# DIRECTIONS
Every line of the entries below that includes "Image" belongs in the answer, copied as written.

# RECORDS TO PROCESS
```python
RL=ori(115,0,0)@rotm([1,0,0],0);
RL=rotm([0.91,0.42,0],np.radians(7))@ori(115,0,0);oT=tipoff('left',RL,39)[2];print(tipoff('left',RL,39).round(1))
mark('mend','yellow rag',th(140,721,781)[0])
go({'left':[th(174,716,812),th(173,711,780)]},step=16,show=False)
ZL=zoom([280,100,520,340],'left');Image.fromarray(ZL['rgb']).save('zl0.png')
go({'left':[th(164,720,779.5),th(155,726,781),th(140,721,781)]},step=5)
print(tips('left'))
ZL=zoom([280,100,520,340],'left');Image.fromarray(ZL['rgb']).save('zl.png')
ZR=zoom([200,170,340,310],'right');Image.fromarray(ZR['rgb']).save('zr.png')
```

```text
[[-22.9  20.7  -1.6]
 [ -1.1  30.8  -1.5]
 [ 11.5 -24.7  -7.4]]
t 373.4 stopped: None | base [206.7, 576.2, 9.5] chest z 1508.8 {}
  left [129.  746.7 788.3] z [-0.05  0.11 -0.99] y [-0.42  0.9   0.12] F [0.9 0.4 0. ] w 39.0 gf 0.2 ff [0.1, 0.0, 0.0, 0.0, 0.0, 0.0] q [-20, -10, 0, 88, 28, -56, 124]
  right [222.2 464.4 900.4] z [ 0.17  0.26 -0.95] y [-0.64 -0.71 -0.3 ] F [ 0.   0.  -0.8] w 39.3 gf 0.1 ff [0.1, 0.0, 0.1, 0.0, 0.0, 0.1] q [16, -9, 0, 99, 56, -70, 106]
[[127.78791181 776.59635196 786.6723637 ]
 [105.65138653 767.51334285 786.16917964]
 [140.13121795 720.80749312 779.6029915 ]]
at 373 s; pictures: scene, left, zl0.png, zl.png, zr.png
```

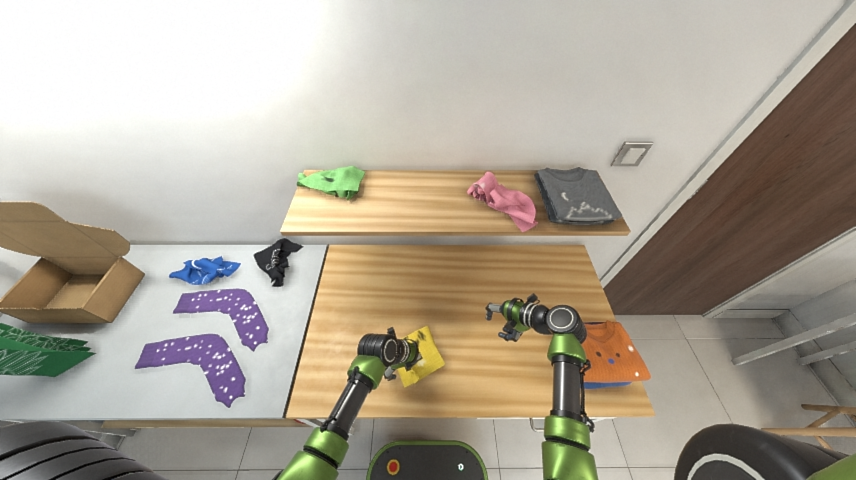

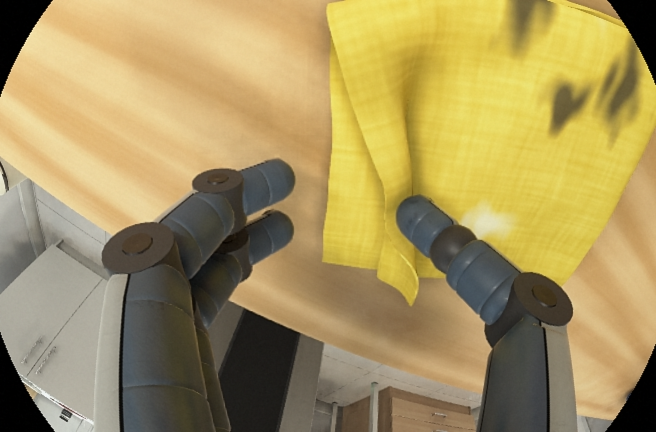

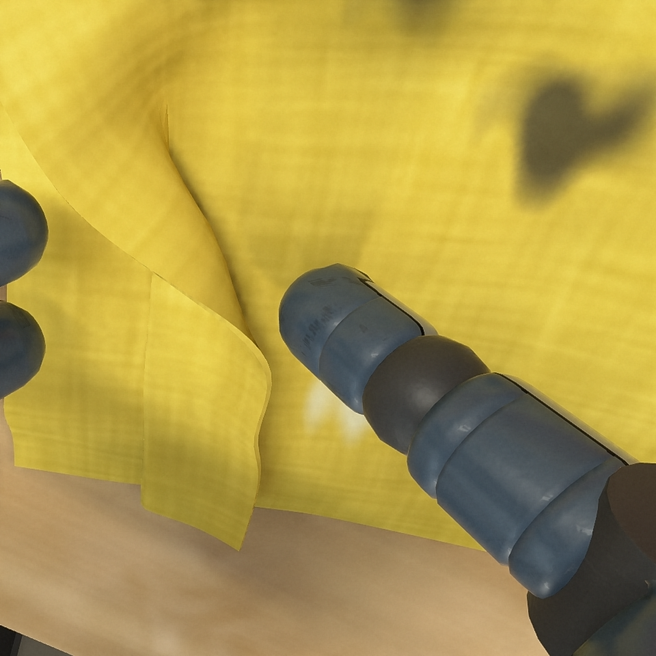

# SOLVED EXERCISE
ZL=zoom([280,100,520,340],'left');Image.fromarray(ZL['rgb']).save('zl0.png')
ZL=zoom([280,100,520,340],'left');Image.fromarray(ZL['rgb']).save('zl.png')
ZR=zoom([200,170,340,310],'right');Image.fromarray(ZR['rgb']).save('zr.png')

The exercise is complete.